When you experience loss you may feel sad or angry and wonder if you will ever be happy again. These feelings characterize grief---a normal response to loss. Grieving varies from person to person, both in the way it manifests and in the length of time it takes to process. Elisabeth Kubler-Ross, a psychiatrist, proposed five stages many people experience while working through grief. However, according to the Oregon Health & Science University, it is not necessary to experience all of these stages or to experience them in order as you work through the grieving process.
Denial
Denial begins either immediately following loss or immediately preceding loss when it becomes clear that the loss will occur. Finding it difficult to cope with the loss and wanting things to remain unchanged, you enter a period of disbelief. In this stage you convince even yourself that the loss is not happening.
Anger
Once you accept the loss as inevitable, you may naturally start to feel angry.
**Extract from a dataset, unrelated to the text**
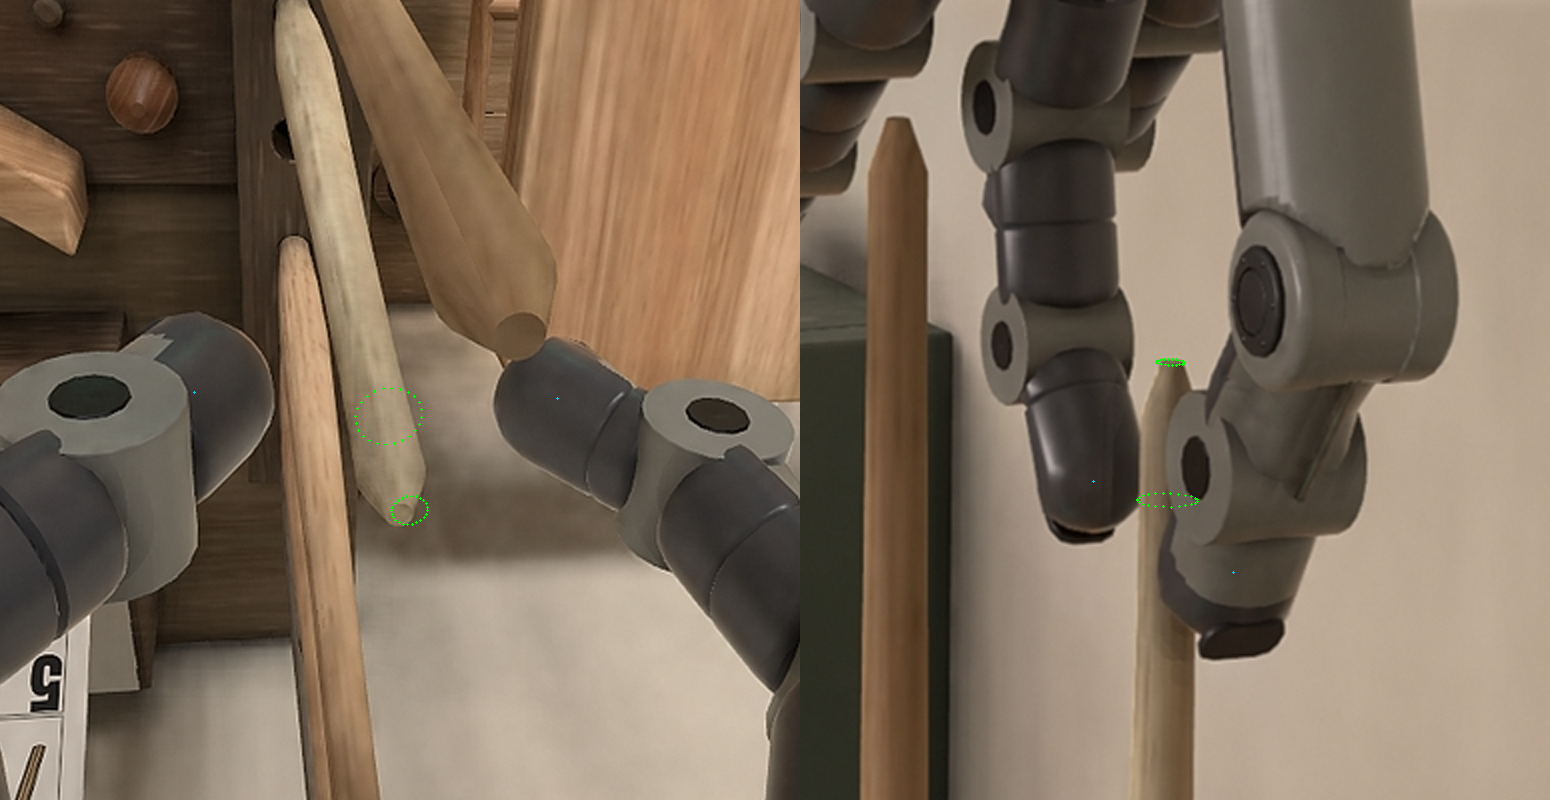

Feeling that the loss is not fair or that something more could have been done to prevent the loss, you may feel angry toward the person you feel is responsible for causing your grief, or you may be angry at the world in general.
Bargaining
When you acknowledge the loss and do not feel anger, you may begin attempting to make deals. In order to remedy the loss or make it better, you may try to make a deal with God or with whoever you think has the power to influence the loss.
Depression
Moving through previous stages of grief often proves emotionally draining. You may soon be left tired, weak and sad. During this phase you may feel numb, as if the worst has happened and you will no longer allow yourself to feel and possibly be hurt again. You may also experience physical symptoms of depression, such as a changes in your sleep pattern or appetite. Extra care should be taken during this phase. Depression, even as a natural phase in the grieving process, has the possibility to become severe and may result in thoughts of suicide. If you have thoughts of self-harm or suicide, seek the help of a doctor or counselor immediately.
Acceptance
Acceptance may occur once feelings of sadness and anger have diminished. At this stage you may make adjustments to your life in response to the loss. Though you may still experience emotional responses to the loss, you can better cope with your feelings and are able to think of what you lost without such severe emotional reactions.